Do Human Rights Matter to Anti-Zionists?
I’ve wondered if it matters to Israel haters, “anti-Zionists” if you will, that the modern State of Israel is an oasis of liberal Western values among the repressive Muslim nations of the Middle East. I don’t believe it does. In fact, I believe this factual reality is widely ignored when Israel is criticized for allegedly “oppressing” the indigenous Arab Muslim population who are seeking to realize their “national identity” as Palestinians. A few years ago, I tried to show my college students that Israel, which many of them disdain, embraces their liberal Western values much more than its Muslim neighbors.
In the spring of 2016, I taught Jewish Life and Thought at Rollins College, a private liberal arts school in the Orlando suburbs. Two of my students were taking, concurrently, a Middle Eastern Studies course taught by a female Muslim who wore a head scarf. One day in class they told me that their professor had shown that class a video on “the Israel lobby in the US.” I immediately responded with my belief that Israel needs a lobby to defend itself in a hostile world. (I also consider it arguable whether a video on the “Israel lobby” in the US even belongs in a Middle Eastern Studies course.)
Not satisfied to leave the matter there, I thought about how to appeal to the sensibilities of today’s liberal arts students. I created a spreadsheet, pictured below, in which I listed various categories of human rights that are well-known to be present in Israel but mostly do not exist in many neighboring countries. I’m grouping them here by categories:
Religious: Mosques, churches, and synagogues can be built.
Sexual: female sexual freedom, LGBTQ people live openly (most places)
Women’s Rights: college attendance, business ownership, elective office
Politics: people of all faiths (or none) hold office, independent judiciary
Speech: anti-government opinions published, full access to the internet
At the next class session, I distributed copies with “Yes” next to every category in the Israel column. I left the columns for Egypt, Iraq, Jordan, Lebanon, Saudi Arabia, Syria and Yemen blank. I said “I know a lot about Israel. I don’t know as much about these other countries. Please take this sheet to someone whom you consider an expert on them, ask for help filling it in, and return it for extra credit.” I didn’t get any returned.
The next time I taught the Rollins class, and when I taught modern Jewish history online for the University of Central Florida (UCF), I offered students an opportunity to fill in the spreadsheet in lieu of one of several assigned essays during the semester. I required them to submit references and use “reasonably” objective sources: The Economist, Foreign Affairs Magazine, the US State Department, and major daily newspapers. Many students took this opportunity, and I believe I opened some eyes. I don’t know, however, if I changed any minds with respect to ha-matzav “the situation” with the Palestinians.
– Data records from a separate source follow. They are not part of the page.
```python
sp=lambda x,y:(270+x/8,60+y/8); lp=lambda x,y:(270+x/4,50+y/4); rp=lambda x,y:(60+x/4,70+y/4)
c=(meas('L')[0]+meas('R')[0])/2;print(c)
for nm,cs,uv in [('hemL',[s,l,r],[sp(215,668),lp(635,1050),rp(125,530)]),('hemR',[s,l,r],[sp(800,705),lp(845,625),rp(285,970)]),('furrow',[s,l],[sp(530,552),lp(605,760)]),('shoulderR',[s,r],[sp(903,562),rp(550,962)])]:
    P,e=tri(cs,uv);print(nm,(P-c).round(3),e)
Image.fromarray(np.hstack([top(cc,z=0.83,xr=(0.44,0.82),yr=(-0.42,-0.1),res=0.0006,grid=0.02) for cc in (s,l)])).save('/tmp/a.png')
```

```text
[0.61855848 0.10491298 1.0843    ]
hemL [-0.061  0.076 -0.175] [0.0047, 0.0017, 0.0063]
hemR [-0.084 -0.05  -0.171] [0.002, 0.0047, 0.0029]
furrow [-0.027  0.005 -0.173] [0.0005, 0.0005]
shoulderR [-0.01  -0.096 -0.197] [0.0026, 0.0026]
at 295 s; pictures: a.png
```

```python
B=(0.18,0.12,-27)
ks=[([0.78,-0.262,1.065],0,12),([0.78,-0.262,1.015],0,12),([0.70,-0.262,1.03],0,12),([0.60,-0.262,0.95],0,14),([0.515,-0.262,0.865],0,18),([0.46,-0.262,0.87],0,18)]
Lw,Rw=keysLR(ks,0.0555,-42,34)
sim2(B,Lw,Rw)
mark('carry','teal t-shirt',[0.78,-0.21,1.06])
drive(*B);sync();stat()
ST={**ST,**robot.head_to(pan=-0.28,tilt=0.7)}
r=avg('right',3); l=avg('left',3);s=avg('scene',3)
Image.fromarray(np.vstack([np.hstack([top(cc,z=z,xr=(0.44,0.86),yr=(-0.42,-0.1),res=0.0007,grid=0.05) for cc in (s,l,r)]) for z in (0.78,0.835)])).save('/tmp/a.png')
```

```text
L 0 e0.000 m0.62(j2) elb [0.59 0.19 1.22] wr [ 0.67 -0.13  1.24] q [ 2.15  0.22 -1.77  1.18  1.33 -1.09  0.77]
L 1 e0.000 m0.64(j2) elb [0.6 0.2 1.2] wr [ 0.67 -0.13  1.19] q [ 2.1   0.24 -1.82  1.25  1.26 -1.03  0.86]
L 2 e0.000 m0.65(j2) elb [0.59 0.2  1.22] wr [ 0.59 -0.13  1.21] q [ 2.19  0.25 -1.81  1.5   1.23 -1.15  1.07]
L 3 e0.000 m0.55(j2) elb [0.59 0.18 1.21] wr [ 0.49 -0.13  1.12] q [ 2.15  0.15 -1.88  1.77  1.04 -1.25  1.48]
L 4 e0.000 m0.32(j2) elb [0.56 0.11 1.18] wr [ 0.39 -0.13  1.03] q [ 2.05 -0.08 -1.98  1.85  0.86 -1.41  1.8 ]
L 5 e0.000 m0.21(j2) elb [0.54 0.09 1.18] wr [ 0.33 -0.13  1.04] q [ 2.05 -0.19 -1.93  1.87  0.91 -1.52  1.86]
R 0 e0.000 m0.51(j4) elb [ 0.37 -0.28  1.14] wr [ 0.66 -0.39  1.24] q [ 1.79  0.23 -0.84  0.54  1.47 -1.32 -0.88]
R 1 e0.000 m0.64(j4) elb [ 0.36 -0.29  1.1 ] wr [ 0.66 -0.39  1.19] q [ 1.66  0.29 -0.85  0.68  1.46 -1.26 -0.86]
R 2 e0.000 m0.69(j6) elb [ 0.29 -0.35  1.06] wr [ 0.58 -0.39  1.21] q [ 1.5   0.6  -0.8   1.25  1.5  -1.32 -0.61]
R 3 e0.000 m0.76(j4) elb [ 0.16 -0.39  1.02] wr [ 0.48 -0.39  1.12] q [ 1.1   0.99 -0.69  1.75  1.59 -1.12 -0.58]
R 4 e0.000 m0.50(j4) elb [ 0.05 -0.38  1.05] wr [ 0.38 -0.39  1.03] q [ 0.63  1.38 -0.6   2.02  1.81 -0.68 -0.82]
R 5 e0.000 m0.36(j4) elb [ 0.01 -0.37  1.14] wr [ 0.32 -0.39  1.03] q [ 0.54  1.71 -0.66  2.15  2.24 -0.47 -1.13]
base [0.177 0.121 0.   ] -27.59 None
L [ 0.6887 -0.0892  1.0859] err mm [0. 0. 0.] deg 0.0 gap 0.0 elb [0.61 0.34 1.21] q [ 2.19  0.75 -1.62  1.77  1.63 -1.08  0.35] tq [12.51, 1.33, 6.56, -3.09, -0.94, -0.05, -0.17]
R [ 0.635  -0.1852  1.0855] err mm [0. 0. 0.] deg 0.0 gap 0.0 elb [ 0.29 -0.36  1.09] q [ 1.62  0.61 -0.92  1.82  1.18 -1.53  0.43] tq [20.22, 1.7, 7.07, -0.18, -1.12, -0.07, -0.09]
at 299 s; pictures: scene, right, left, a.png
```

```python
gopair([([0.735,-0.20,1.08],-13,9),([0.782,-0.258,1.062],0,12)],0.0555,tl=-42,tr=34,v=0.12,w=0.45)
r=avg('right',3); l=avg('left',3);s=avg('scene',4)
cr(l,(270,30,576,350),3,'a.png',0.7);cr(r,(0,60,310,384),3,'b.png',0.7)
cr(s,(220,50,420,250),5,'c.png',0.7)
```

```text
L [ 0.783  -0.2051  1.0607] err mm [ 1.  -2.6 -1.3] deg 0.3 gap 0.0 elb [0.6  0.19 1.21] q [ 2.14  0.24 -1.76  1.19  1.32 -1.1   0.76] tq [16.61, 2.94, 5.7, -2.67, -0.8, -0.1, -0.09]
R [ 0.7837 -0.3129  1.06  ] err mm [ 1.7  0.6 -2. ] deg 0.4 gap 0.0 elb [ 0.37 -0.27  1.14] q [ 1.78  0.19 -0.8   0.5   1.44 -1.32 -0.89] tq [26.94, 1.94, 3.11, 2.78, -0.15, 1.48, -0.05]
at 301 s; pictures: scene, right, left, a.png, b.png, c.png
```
Many of the positions of the neighboring countries on these issues would be abhorrent in a rational world, based on a Western understanding of fundamental human rights. I believe that the opposition of many people in the neighboring countries to Israel’s very existence, while primarily religious, is amplified by their opposition to its liberal Western values. So how can we change the conversation? Why do American “progressives,” of all ages, persist in refusing to recognize that Israel mostly shares their values while its Muslim neighbors mostly don’t, and a Palestinian State probably wouldn’t.
Today, the false narrative that Israelis are European colonizers, rather than returnees from exile to an ancestral homeland, seems to outweigh the differences in human rights between Israel and its neighbors. How can we get through to the “Gays for Palestine” and “progressive” students who chant “From the River to the Sea,” whether they know which river and which sea? My wife says that wearing a keffiyeh on college campuses today is like wearing a Che Guevera t-shirt on campus in the 1970’s. How can we offset that and build admiration for Israel and the human rights which are lived there daily?